Easy eco-friendly swaps for a sustainable Christmas

Looking to have a more sustainable Christmas this year? With an estimated 114,000 tonnes of plastic packaging thrown away each Christmas, the festive season can have a significant impact on the environment. While it’s rightly a time for indulgence, our celebrations don’t need to cost the earth!

From choosing reusable crackers to renting your festive outfits, there are plenty of easy ways to make your Christmas Day sustainable. We’ve put together our top tips for ensuring your festivities are as eco-friendly as possible.

How to have a sustainable Christmas

Choose your tree wisely

A Christmas tree is a key feature in most British households. While many of us are wise to the potential environmental issues surrounding this festive staple, we often disagree about what makes the most sustainable tree.
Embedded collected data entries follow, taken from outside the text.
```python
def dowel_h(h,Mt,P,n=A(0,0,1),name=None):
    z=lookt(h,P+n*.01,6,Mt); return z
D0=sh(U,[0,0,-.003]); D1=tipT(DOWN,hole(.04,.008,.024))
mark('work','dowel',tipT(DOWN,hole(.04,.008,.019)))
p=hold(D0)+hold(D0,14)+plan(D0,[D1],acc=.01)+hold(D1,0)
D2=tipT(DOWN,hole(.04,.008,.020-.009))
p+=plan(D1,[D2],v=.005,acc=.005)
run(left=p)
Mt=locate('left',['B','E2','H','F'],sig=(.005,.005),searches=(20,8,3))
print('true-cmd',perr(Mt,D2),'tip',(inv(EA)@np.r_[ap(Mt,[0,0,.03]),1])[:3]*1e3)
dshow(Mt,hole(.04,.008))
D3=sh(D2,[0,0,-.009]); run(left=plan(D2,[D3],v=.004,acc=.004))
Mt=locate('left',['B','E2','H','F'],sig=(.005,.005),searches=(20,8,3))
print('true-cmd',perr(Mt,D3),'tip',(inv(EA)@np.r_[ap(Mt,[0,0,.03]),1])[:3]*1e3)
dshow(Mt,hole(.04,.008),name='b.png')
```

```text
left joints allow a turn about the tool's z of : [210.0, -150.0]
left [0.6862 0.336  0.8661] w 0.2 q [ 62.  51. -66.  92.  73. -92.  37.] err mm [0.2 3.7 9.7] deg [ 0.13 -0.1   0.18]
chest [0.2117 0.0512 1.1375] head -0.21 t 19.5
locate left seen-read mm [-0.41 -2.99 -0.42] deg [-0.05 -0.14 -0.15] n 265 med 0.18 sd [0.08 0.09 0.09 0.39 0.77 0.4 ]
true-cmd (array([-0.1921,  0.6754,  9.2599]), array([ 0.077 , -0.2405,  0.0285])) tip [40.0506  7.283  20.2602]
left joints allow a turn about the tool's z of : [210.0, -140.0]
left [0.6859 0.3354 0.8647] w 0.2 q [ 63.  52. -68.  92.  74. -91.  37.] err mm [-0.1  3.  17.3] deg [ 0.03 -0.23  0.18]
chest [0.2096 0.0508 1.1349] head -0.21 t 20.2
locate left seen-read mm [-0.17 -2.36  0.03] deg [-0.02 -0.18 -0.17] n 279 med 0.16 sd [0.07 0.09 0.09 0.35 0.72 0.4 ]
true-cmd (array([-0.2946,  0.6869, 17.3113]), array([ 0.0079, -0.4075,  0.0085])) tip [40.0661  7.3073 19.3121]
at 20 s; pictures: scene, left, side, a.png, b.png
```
Although reusable trees are sometimes touted as the greenest option, this often isn’t the case. It’s estimated that you’d need to reuse your tree for 20 years to make it better than a real-life fir!

If you’re on the hunt for a tree, we’d recommend a real one, ideally from a local farm. Or, even better, use a potted living Christmas tree that you can rent (or keep in your garden again for next year).
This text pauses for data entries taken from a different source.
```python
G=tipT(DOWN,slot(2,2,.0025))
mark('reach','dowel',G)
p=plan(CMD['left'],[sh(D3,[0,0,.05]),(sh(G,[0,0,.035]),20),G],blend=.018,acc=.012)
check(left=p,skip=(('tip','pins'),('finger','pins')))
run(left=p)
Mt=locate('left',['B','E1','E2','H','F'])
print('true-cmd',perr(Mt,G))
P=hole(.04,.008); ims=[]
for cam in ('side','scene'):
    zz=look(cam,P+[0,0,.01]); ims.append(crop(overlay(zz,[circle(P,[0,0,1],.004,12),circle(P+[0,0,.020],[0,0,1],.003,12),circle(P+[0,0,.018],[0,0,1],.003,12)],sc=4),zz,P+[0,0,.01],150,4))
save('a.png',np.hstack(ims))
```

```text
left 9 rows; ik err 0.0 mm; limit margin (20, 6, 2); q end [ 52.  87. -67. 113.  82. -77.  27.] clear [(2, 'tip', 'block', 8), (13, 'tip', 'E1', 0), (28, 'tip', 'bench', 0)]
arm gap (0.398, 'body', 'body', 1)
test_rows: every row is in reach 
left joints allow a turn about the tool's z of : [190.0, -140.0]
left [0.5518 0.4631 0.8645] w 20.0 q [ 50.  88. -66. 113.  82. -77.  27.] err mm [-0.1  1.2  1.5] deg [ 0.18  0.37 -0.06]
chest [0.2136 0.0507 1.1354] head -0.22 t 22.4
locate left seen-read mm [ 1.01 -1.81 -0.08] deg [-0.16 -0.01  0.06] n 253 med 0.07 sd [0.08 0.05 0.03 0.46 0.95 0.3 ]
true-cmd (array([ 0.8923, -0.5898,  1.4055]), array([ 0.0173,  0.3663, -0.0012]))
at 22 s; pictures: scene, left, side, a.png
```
Deck the halls sustainably

Decorating the house ahead of Christmas is a much-loved festive activity. Who doesn’t love turning on the tunes and getting started on the tree? A few small tweaks to decorations will easily green up your celebrations.

Using LED lights instead of incandescent ones can reduce energy usage by up to 80%. Although they’re more expensive, they won’t add nearly as much to your energy bill, so they’ll end up paying themselves off.
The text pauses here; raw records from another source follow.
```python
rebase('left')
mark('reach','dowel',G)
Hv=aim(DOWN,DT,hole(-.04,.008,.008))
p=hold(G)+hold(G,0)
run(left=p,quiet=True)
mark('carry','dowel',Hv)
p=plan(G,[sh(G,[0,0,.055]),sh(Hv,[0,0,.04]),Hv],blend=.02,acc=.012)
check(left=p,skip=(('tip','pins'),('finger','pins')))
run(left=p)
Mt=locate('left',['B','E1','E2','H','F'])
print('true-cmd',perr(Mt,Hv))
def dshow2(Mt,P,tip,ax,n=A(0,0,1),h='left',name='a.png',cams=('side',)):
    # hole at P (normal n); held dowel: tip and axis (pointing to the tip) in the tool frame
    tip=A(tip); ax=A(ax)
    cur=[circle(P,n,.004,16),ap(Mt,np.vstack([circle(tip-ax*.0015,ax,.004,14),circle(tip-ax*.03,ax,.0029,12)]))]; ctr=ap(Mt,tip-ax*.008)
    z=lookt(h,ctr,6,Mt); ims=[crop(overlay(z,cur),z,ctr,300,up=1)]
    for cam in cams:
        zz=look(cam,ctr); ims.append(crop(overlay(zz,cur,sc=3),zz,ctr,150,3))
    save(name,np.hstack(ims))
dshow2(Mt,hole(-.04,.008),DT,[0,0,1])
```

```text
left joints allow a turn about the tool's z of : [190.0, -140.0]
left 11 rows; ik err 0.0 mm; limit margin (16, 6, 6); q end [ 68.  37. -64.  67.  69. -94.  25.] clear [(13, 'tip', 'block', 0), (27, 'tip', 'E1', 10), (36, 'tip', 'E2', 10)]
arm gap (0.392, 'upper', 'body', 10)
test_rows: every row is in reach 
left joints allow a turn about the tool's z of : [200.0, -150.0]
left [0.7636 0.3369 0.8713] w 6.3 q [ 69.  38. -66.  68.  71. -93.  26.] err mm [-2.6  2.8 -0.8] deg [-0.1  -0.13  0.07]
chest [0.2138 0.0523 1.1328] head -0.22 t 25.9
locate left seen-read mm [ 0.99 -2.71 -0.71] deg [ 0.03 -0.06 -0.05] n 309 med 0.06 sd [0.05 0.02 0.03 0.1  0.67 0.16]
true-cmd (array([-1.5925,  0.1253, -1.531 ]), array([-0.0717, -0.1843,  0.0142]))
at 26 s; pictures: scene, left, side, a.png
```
In terms of baubles, the most sustainable option is using what you’ve already got. However, making your own decorations can give your tree a new lease of life.

If you do want to buy new decorations, choose ones crafted from natural materials such as wood or glass. We love these silver and gold starfish decorations designed by Geronimo Jones for Liz’s charity LiveTwice. They’re a luxurious decoration that gives back.

Give plantable Christmas cards

Christmas cards are a lovely way to let people know we’re thinking of them. Fortunately, there are eco-friendly versions that we can share with loved ones.

We love the recyclable cards from Wildflower Favours. This eco-friendly brand is committed to saving the bees. Each card comes with a packet of British wildflower seeds, grown without pesticides.

Treat yourself to organic wine

For many, getting a little jolly is one of the joys of the festive period. Opting for an organic wine is a fantastic way to treat yourself and the environment this Christmas.

Organic viticulture and farming has a wealth of benefits for the planet. Many mainstream winemakers use chemical pesticides or fertilisers, which can ruin the PH balance of the soil, impact biodiversity and infiltrate nearby waterways. Organic winemakers avoid these substances, meaning their practices can actually increase soil microbe levels, encouraging flora and fauna to flourish. They’re also less impactful on soil and more carbon efficient.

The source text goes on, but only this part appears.